Peru is now the top source of coca leaves and cocaine hydrochloride, according to UN figures. Colombia, no longer the market leader, has dropped back to third place, behind Bolivia.
According to the same figures, the latter now supplies half the cocaine consumed in Brazil. With an estimated 900,000 users (out of a total population of nearly 200 million), Latin America's largest country has become the second-largest consumer worldwide, behind the United States.
The geopolitics of cocaine is in constant flux.
Not so long ago the "African route" was thought to be booming, with drugs from the Andes transiting via west Africa. But customs seizures there are no longer rising, the conflict in Mali having forced traffickers to find new routes. At the end of 2012 police in Antwerp found eight tonnes of cocaine in a container on a freighter arriving from Guayaquil, in Ecuador.
Consumption is steady in western Europe and declining in the US. In contrast the markets in Latin America, eastern Europe, Asia and Africa are expanding fast.
"For the past 25 years the geopolitics of cocaine has tended to oppose producing countries in the south and consumer countries in the north. But in the near future the problem may become a south-south issue," says Ricardo Soberon, former counter-narcotics chief in Peru and now head of the Drugs and Human Rights Research Centre in Lima.
How much is a cocaine catch worth? A kilo of extremely pure powder is worth between $800 and $2,000 at the laboratory gate in the Andes, $6,000 on reaching its point of embarkation, $10,000 in Central America, $30,000 on the streets of New York and twice as much in Paris, by which time it has been cut with all sorts of other substances and is not pure at all.

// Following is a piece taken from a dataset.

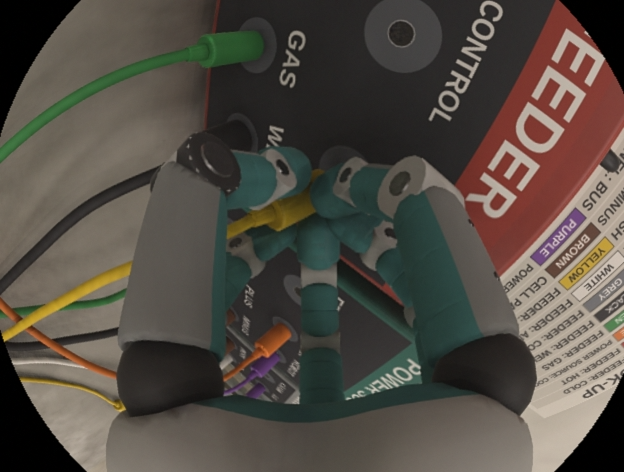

The drug's production processes, distribution circuits and markets are changing all the time. The only objective evidence the police have in their battle to identify networks and routes is seized drugs and arrests. Neither tells the full story.
Politics muddies the water even further. "The US, which pumped $7bn in military aid into Colombia as part of the war on drugs, would have us believe its eradication policy was a success," Soberon says.
Pleading the cause of national sovereignty, Venezuela and Bolivia sent the Drug Enforcement Administration packing, so now Washington has blacklisted them. "Yet their strategy for combating drugs, based on repression, hasn't changed and their results are quite comparable to neighbouring countries," he adds.
Venezuela is quick to point out that it does not grow coca but is merely a point of transit. But the opposition are not the only ones to express concern about the narco-traffickers' alleged connections in the army and national guard. "It looks like the mafia has taken control of the Bolivarian Republic of Venezuela," an exasperated blogger wrote. The expression "cartel de los soles"– an allusion to the sun-like insignia on officers' dress uniform – was hatched in 1993, so this not a new development.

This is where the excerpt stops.